Adding an Edit Add logic to the data entry application Add message text to the message file Add message to the editing guidelines

Defining the Editing Specifications Carefully review the questionnaire Define the edits – What is the possible inconsistency? – How should the inconsistency be handled during data entry? – How should the inconsistency be handled during secondary editing?

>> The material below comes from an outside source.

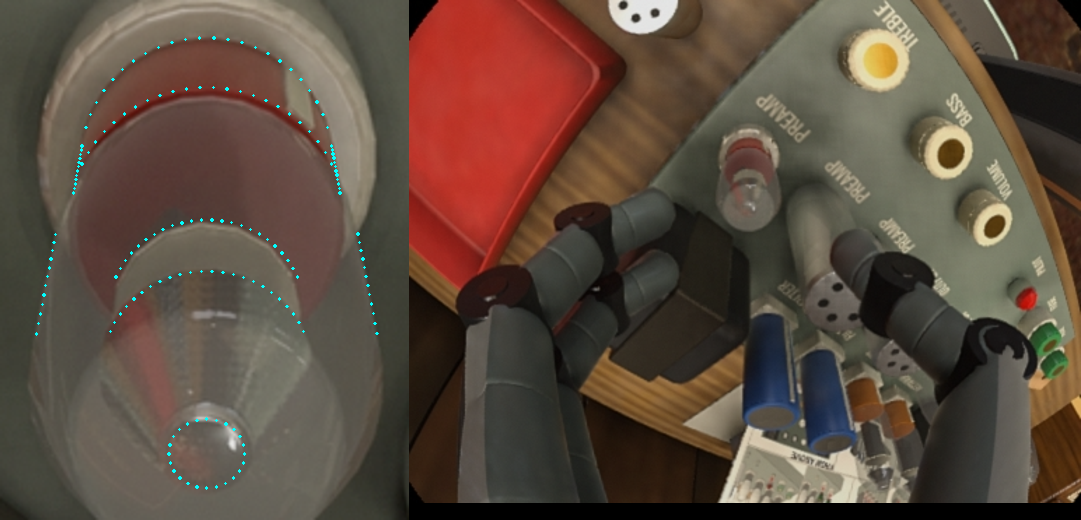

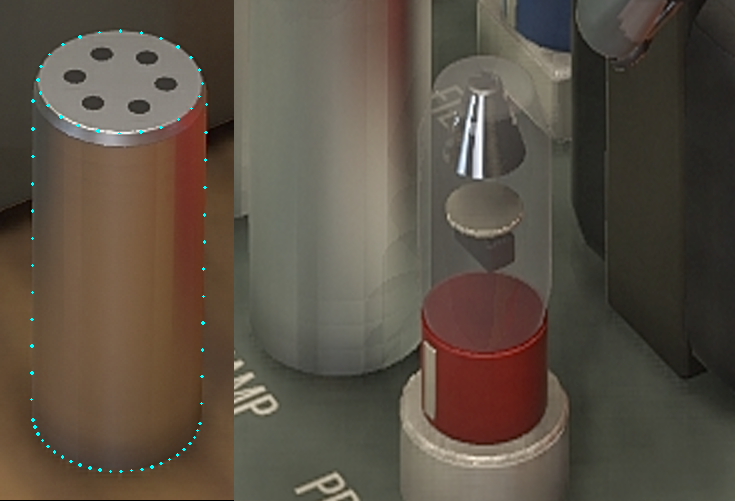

Editing Guidelines For each inconsistency: – explain its nature if error message doesnt make it clear – explain how to handle the inconsistency during data entry (if applicable) – explain how to handle the inconsistency during secondary editing (if applicable) – in resolution explanations, list all related variables that should be examined

Modifying the Editing Guidelines Add editing guidelines for your country specific questions added to the MICS questionnaire Modify the standard guidelines only after careful consideration by subject specialists Document any changes to the standard guidelines Ensure that all processing staff use the manual and apply it consistently

REMEMBER AND REMIND YOUR FIELD STAFF: The best place to correct data is in the field where the respondent is available to resolve inconsistencies. Once the questionnaires reach the office, the best you can do is to consistently apply fully and carefully specified editing guidelines.